Chapter 7 #2

The cushion was cool from the air in the room, and the pizzas smelled so good. I was starving. Kara’s hands left me, the absence of her support almost as noticeable as the lift had been. I adjusted in the seat, fingers brushing the edge of the table while Ellie slid the chair in to meet it.

I looked up to see the woman who had nodded at me earlier holding out a dark bottle. Her forearms were defined and powerful, with roping muscles that flexed with every movement.

“Beer?” she asked.

I took it automatically, my fingers brushing the cool glass.

The label caught my eye. It was the brand I bought when I wanted to treat myself, not the cheap six-packs that lasted longer.

The surprise must have shown in my face because she gave the smallest lift of her brows before stepping back.

I kept the thought to myself but she read me like a book.

"Your favorite, right?"

"It—it is. How did you know?"

She shrugged. "We're as good at our jobs as you are at yours."

Ellie came around the end of the table, a plate in one hand. “All right, so we’re not all strangers anymore…” She set the plate down in front of me and gestured to the woman with the beer. “Sabine, this is Cameron Holt.”

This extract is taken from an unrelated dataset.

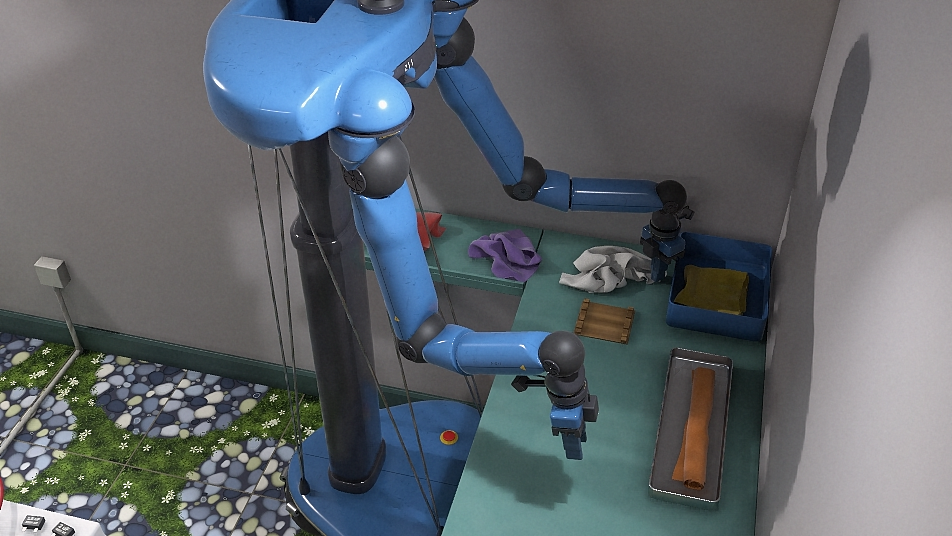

The woman's hand was warm and solid when it closed over mine. “Hi there. Call me Cam.” The words were short, but her voice carried a weight to it, like every sound had been considered before it left her mouth.

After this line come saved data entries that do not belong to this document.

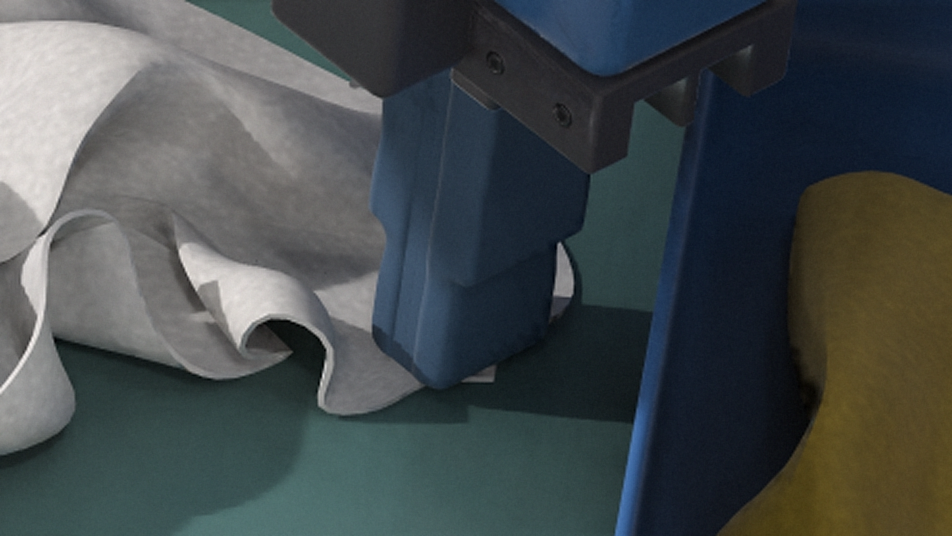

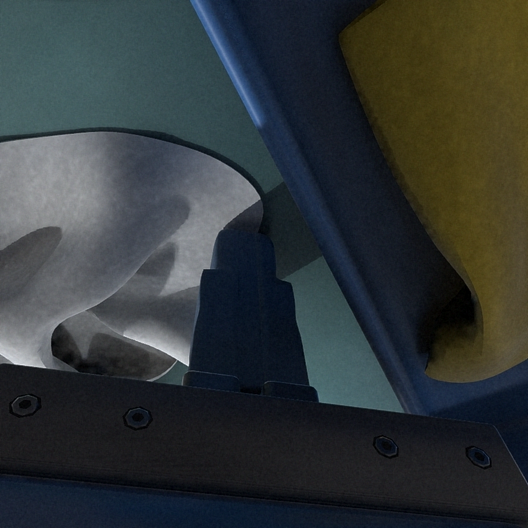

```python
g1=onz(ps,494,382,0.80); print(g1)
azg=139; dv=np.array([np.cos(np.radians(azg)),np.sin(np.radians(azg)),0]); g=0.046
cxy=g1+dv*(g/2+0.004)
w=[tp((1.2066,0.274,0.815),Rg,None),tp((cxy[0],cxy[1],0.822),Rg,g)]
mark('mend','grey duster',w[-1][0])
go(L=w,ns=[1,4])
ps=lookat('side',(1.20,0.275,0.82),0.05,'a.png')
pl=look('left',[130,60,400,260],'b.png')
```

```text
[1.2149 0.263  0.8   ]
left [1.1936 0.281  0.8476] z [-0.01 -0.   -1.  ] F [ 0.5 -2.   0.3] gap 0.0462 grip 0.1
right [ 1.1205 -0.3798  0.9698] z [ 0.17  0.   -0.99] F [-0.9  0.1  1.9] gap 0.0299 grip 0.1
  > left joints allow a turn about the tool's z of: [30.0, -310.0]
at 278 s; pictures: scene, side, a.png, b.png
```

“Hi,” I returned, my grip brief.

Her crooked grin looked misplaced on her lean face, and I smiled back, against my better judgment. She took her hand back and handed me a plate. Barbecued chicken and bacon pizza with thin crust.

Another favorite. How the hell could they know that?

“Thank you,” I managed. Her smile quirked higher on one side, and she dipped her head in acknowledgment before turning to her plate.

“Where the hell did Alex disappear to?” Ellie looked around the kitchen, as though the fourth team member might be hiding behind the fridge.

Kara finished chewing a bite of pepperoni pizza before answering. “She’s in the command room. Wanted to get right into it, make sure everything synced and good to go.”

“Ah, well you’ll meet her later then. And you already know Kara and I.”

Kara, seated on my left, gave me a small smile that was gone as quickly as it appeared. I let my gaze sweep over them in turn, taking in their faces under the warm light. When I reached Ellie, she winked—a quick gesture that lightened the air without making a sound.

I wrapped my fingers around the neck of the bottle, the condensation cool against my skin, and took a long drink.

I let the cold fizz wash over my tongue, grateful for the familiar flavor.

My mind, though, wouldn’t stay still. Faces blurred with fragments of the day: the parking garage, the ride here, the firelight in the safehouse, Ellie squeezing my hand, Kara’s arm around me.

The hum of voices picked up as they started to pass boxes of pizza and other containers down the table, the smell of melted cheese and herbs cutting through everything else.

I picked up my slice, the heat pressing into my fingertips through the crust. Grease and seasoning brushed my lips as I took the first bite.

The flavor was rich and immediate, but before I could swallow, a dull throb flared in my ankle.

I set the slice down. “Does anyone have any pain medicine? Tylenol maybe?”

Ellie shook her head. “Ibuprofen. Better for swelling.” She was already pushing her chair back, the legs scraping lightly against the floor. “Hang on.”

She opened cabinet doors, one after another. The muted clink of bottles followed, then the sound of something rattling in a plastic container.

When she came back, she nodded at Cam. “Thanks for picking it up.”

She nodded brusquely, mouth full of pizza.

Ellie handed me two white pills. “Here. Two should do it.”

I chased them with a sip of beer. The fizz bit at my throat, cutting the taste of the pills.

Talk drifted toward the work at hand. The women traded a few clipped lines about schedules, who was covering which entry points, and how often the perimeter would be walked. It wasn’t tense, but there was a weight to the way they spoke, a focus that didn’t need raised voices.

Their laughter was warm enough to pass for normal.

But that voice still echoed in my head, familiar when it shouldn’t have been, and I couldn’t help feeling that every one of them was a danger I hadn’t chosen.

They fed me, smiled at me, carried me like I mattered—but their smiles came with rules, and their commands came with no space for questions.

A princess in a tower was still a prisoner, and tonight I was locked in with my captors.

As though she could read my thoughts, Kara stood and walked to my side.

“Time to go upstairs,” she said.

Before I could protest, she scooped me from the chair. My hands caught on her shoulder out of reflex, the hard line of muscle beneath my palms as solid as stone. My injured ankle didn’t jolt, but the sudden lift made my stomach flip, awareness of her strength crowding out everything else.

Her breasts were warm against me, her stride as steady as if I weighed nothing at all.

Against my better judgement, I allowed myself to rest my tired head on her shoulder as she climbed the stairs.

The laughter of the others followed us, easy and unguarded, but the sound only made the reminder sharper—Kara had decided, and my body went with her whether I wanted it to or not.